Protectionist act by EU seen as self-defeating
Discriminatory clauses to create 'serious investment barriers' against Chinese firms
By Wang Keju | China Daily | Updated: 2026-04-29 09:26
China has formally submitted a complaint to the European Commission (EC) over the European Union's proposed Industrial Accelerator Act, warning that the legislation would create "serious investment barriers and institutional discrimination" against Chinese companies, and vowing countermeasures if Brussels pushes ahead.
The proposed act, according to analysts, represents a serious departure from World Trade Organization rules, a discriminatory blow to foreign investors and a self-defeating strategy that will ultimately harm Europe's own interests.
The act imposes numerous restrictive requirements on foreign investment in four emerging strategic sectors — batteries, electric vehicles, photovoltaics and critical raw materials — while introducing "EU origin" exclusivity clauses in public procurement and support policies, a spokesperson with the Ministry of Commerce said on Monday.
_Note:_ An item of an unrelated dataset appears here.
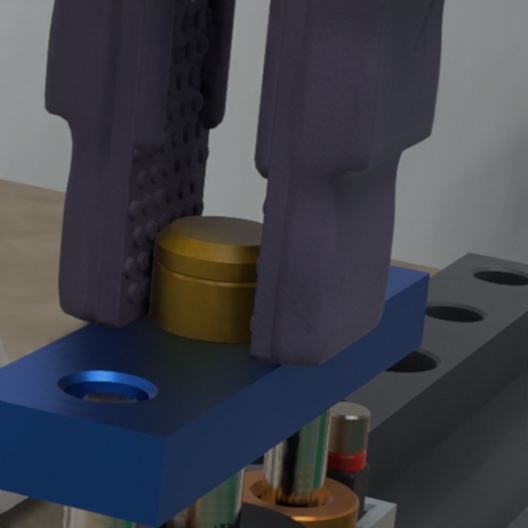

The ministry submitted its official comments to the EC, the executive arm of the EU, on Friday, expressing China's formal position and grave concerns over the draft law, the spokesperson said.
China has called on the EU to remove discriminatory requirements against foreign investors, local content mandates, compulsory transfers of intellectual property and technology, and restrictions on public procurement, the spokesperson added.
The spokesperson added that China will closely follow the legislative process and stands ready to engage in dialogue and communication with the EU. However, the spokesperson cautioned that if the EU ignores China's suggestions and insists on pushing the legislation through, thereby harming the interests of Chinese companies, China will have to take countermeasures.
Zhou Mi, a senior researcher at the Chinese Academy of International Trade and Economic Cooperation, said the core problem with the act is not its ambition to streamline approvals — measures that could benefit all manufacturers equally — but its explicit targeting of foreign investors.
Zhou said the provisions in the act apply exclusively to third-country investors that account for more than 40 percent of global production capacity in the aforementioned sectors — a threshold that transparently targets China, which leads the world in electric vehicle batteries, solar panels and critical materials processing.
"By creating a two-tier system where EU products are systematically favored, the act undermines the rules-based multilateral trading system that Europe itself once championed," Zhou said.
Gao Lingyun, a researcher at the Chinese Academy of Social Sciences' Institute of World Economics and Politics, said that another damaging aspect of the act is its disruption of global supply chains. In the EV battery sector, for example, European automakers rely on cost-effective, high-performance batteries from China based on market principles.
Forcing public procurement and support schemes to favor "EU Origin" batteries will artificially constrain supply, raise costs for European automakers and ultimately burden European consumers with higher prices, Gao added.
China is not alone in its concerns. Major trading partners including the United States, Japan and the United Kingdom have also voiced objections to the act's protectionist tilt. Even within the EU, the act has faced strong opposition from free-trade-oriented member states such as Sweden and Ireland, as well as from industry groups.
Swedish Prime Minister Ulf Kristersson warned in February that "Buy European" measures should not be used to shield European businesses from competition, arguing that Europe must "compete because of quality and because of innovation, not because we try to protect the European markets".